PHASE-52【ホブゴブリン】
「ふふふ」
顎を拇指と食指でなぞりながら、悠々と佇む先生。すでに事が上手く運んでいるご様子。
「気分いいみたいですね。先生」
ゲッコーさんに小声で話せば、
「そりゃそうだろう。敵の間者を利用しての流言飛語が、綺麗に決まったんだ」
俺としては、何が綺麗に決まったのかを知りたいです。
「分からないか」
小声をバッチリと耳にしていたのか、ベルが眼前に見えてきた敵の陣形を指差す。
――……全くもってさっぱりと分からない。
「よく見ろ。以前の先遣隊とは違うぞ」
そりゃ数が圧倒的に違うだろう。まあ、そんなことではないんだろうけど。何が違う? 目をこらして以前との違いを探す。
「――――あ! 分かった! 攻城兵器がない」
「そうだ」
ベルが大きく首肯する。
「大攻勢に打って出ると伝えましたからね~。地形調査などを行い、野戦使用に重きをおき、攻城戦から野戦で勝利するために、再調整で進行を遅らせたみたいですが、無駄な労力でしたね~」
いたずらじみた先生の声音。
攻城兵器も使用せずに攻城戦を行わなければならないのは、攻め手からすると、損耗が多くなる。
攻める城壁も今までのボロさはない。
短い時間だったけど、先生が見出した人材達の活躍で、みっともなかった穴は、拙速だが塞がれた。
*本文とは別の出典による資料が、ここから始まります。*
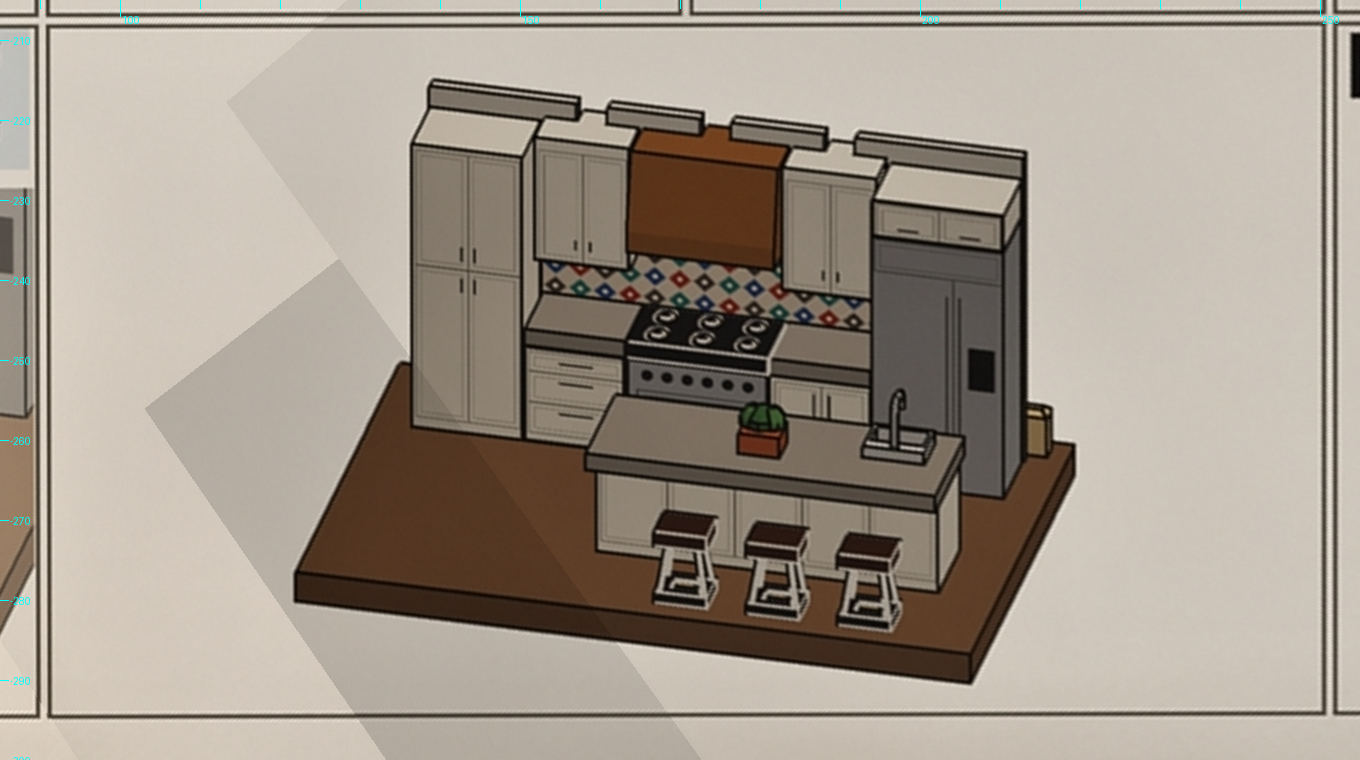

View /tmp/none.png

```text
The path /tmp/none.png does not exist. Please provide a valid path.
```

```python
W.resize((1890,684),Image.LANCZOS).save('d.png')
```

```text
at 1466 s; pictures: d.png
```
こちらは士気も高い。相手は大軍だけど、兵が逃げ腰じゃないのがいい。
「注意すべきは、トロールという大型の怪物が、破城槌の代わりとなりそうですな。後はヒッポグリフの上空からの侵入」
「集中してトロールと鳥もどきを狙いますよ。的はでかい」
と、ここでギルドの前線のまとめ役を先生に任されたカイルが、掌に拳を当てつつ意気揚々と返答。
下で待機する仲間たちを鼓舞しつつ、タレットや城壁の狭間で準備する弓兵に、走りながら指示を出す。
流石は先生が真っ先に目を向けた人物だ。頼れる。
「本来の一騎当千とは彼のような人物なんですよ」
走り回るカイルを目で追いながら先生が口を開く。
一人で千人に値する者とは、鼓舞し、劣勢にある味方を励まし、引き連れて勝利を得る。逆境でこそ奮い立ち、奮い立たせる事が出来る者が、一騎当千と呼ばれる勇将だそうだ。
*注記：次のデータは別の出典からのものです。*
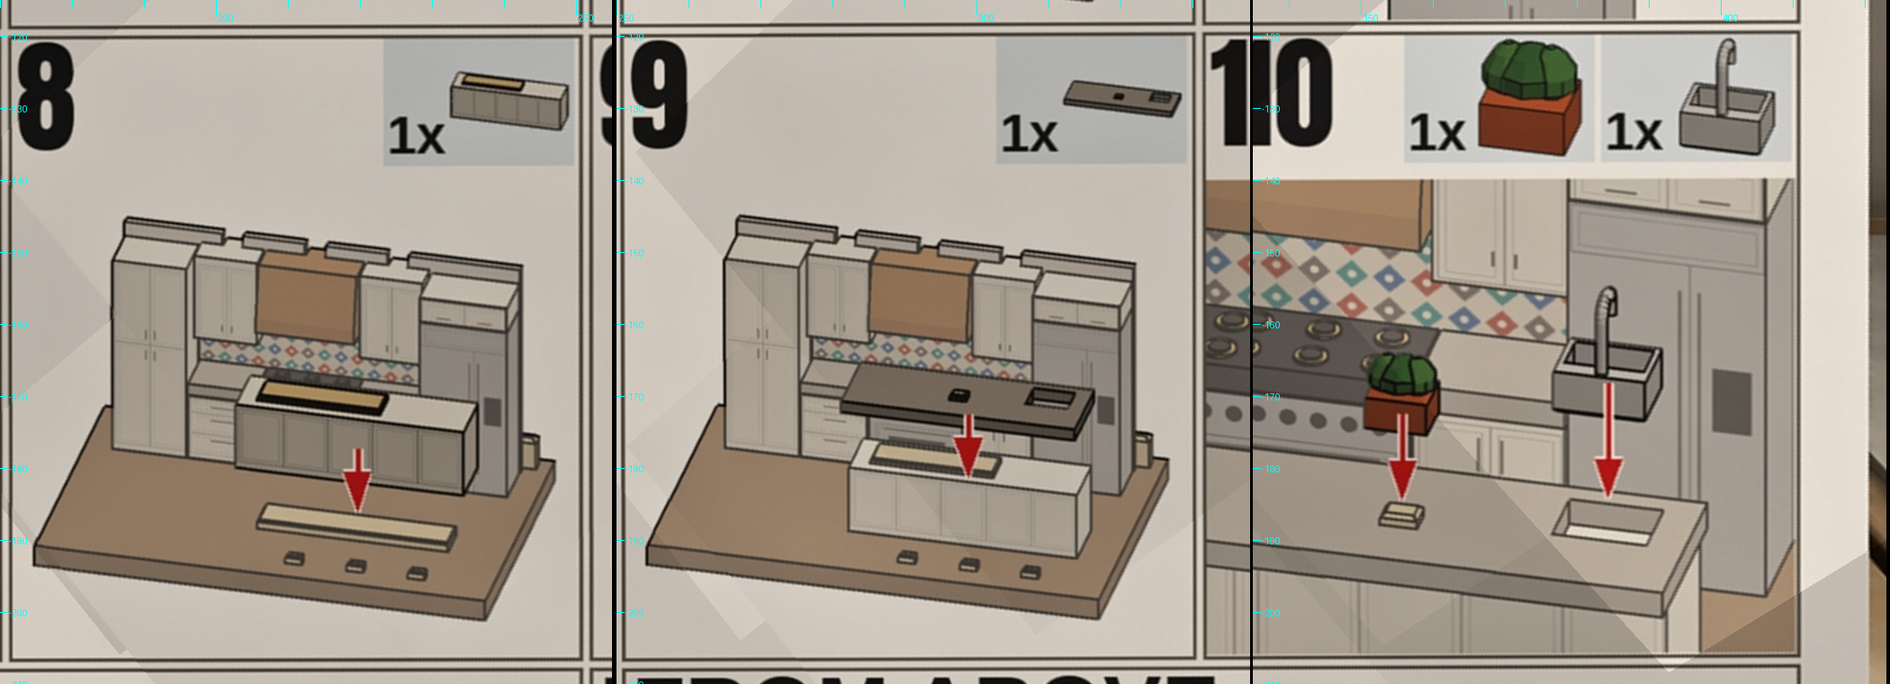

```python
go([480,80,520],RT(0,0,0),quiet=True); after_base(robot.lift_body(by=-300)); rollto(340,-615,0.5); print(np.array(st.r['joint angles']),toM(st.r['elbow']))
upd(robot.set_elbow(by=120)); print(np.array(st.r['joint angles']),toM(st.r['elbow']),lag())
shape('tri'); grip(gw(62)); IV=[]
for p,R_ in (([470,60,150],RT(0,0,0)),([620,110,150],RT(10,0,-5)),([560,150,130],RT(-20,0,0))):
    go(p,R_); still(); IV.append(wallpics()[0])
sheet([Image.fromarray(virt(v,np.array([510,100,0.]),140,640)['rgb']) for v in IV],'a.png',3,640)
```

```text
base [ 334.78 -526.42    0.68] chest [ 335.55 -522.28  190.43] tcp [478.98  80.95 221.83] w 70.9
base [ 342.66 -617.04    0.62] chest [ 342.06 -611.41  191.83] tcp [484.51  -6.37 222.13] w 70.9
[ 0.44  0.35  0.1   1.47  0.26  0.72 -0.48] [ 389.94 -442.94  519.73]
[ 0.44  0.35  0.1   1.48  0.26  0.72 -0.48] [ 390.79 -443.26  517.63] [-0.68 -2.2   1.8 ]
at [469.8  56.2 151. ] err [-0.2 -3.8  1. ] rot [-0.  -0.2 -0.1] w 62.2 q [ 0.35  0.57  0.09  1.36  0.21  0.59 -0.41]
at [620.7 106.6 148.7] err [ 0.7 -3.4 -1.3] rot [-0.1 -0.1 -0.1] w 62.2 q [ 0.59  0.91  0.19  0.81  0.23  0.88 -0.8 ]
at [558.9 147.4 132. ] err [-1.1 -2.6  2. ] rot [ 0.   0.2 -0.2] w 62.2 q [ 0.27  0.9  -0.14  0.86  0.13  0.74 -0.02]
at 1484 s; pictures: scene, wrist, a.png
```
「ま、こちらには紛う方なき無双の豪傑たちがおられますがね」
ですね。その噂が鼓舞の根幹になってるからね。
「敵に動きあり」
双眼鏡で敵陣を窺うゲッコーさん。
その声に俺たちも敵陣を凝視する。
中央からゆっくりと陣形が開いていく。
「ほお、勇壮なことだ」
開かれた陣形から、馬に跨がったのがこちらに近づいてくる。勇敢な行動にベルが賞賛している。
「後方で、数体が旗を掲げて付いてきてますな。
先生がベルに続く。見れば髑髏に角が生えたようなデザインの旗だ。
牙門旗。つまりは、今、こちらに接近してきているのは敵軍の大将か。
――……でけぇ……。
迫力のある存在だ。
壁上から見下ろしているのに、でかいと理解できる。
恰好はゴブリンに似ているけど、身長がカイルよりある。二メートルは容易く超えている。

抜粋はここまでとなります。